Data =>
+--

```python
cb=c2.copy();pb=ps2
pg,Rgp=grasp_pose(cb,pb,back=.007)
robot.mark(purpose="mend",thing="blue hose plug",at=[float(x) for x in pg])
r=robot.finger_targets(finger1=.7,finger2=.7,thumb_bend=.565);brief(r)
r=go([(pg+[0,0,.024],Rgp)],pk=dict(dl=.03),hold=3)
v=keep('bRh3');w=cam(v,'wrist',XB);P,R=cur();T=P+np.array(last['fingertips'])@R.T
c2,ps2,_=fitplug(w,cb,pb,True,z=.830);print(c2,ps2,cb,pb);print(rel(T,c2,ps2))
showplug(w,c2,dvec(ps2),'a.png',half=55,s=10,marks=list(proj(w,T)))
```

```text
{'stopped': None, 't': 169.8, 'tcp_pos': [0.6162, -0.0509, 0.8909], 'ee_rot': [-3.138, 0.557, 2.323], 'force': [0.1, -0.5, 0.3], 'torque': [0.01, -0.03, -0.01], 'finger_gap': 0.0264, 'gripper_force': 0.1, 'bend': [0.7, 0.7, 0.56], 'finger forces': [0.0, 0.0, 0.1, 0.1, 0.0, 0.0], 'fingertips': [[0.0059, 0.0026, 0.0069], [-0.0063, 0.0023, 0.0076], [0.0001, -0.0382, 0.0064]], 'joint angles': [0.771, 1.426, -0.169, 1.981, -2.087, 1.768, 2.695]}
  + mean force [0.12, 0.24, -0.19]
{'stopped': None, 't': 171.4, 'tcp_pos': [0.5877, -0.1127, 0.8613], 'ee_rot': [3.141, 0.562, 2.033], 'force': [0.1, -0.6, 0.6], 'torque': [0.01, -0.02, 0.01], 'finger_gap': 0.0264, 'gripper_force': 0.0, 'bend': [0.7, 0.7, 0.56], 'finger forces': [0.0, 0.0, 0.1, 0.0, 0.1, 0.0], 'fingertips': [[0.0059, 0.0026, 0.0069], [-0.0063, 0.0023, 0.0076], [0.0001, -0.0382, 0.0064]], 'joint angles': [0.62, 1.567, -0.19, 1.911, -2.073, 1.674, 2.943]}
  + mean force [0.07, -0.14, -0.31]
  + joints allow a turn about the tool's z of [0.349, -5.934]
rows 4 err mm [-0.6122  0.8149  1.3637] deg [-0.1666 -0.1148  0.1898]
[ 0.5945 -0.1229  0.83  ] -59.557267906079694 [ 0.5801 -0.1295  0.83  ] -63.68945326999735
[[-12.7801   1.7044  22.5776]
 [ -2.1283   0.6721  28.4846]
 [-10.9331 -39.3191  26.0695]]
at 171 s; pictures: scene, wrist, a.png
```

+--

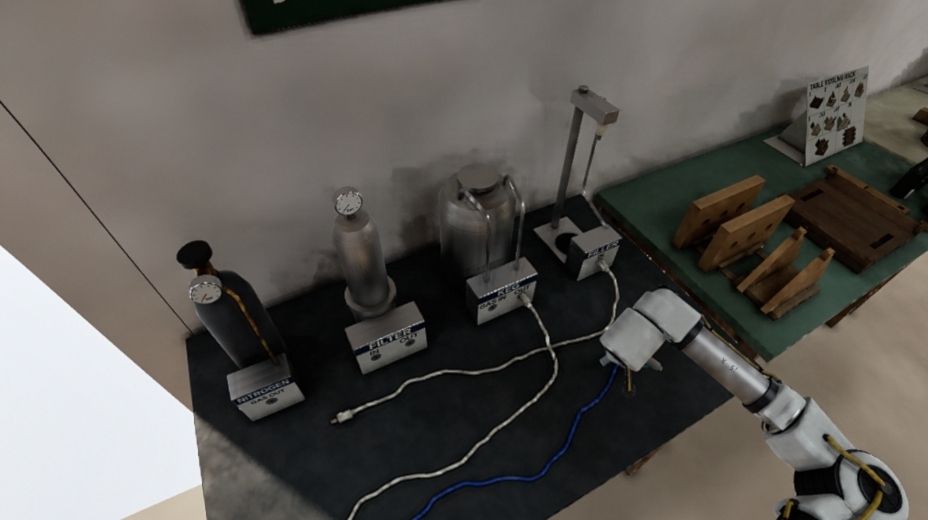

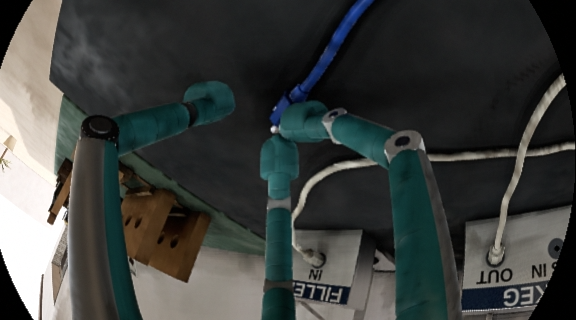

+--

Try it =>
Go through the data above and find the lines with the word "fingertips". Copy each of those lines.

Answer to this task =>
v=keep('bRh3');w=cam(v,'wrist',XB);P,R=cur();T=P+np.array(last['fingertips'])@R.T
{'stopped': None, 't': 169.8, 'tcp_pos': [0.6162, -0.0509, 0.8909], 'ee_rot': [-3.138, 0.557, 2.323], 'force': [0.1, -0.5, 0.3], 'torque': [0.01, -0.03, -0.01], 'finger_gap': 0.0264, 'gripper_force': 0.1, 'bend': [0.7, 0.7, 0.56], 'finger forces': [0.0, 0.0, 0.1, 0.1, 0.0, 0.0], 'fingertips': [[0.0059, 0.0026, 0.0069], [-0.0063, 0.0023, 0.0076], [0.0001, -0.0382, 0.0064]], 'joint angles': [0.771, 1.426, -0.169, 1.981, -2.087, 1.768, 2.695]}
{'stopped': None, 't': 171.4, 'tcp_pos': [0.5877, -0.1127, 0.8613], 'ee_rot': [3.141, 0.562, 2.033], 'force': [0.1, -0.6, 0.6], 'torque': [0.01, -0.02, 0.01], 'finger_gap': 0.0264, 'gripper_force': 0.0, 'bend': [0.7, 0.7, 0.56], 'finger forces': [0.0, 0.0, 0.1, 0.0, 0.1, 0.0], 'fingertips': [[0.0059, 0.0026, 0.0069], [-0.0063, 0.0023, 0.0076], [0.0001, -0.0382, 0.0064]], 'joint angles': [0.62, 1.567, -0.19, 1.911, -2.073, 1.674, 2.943]}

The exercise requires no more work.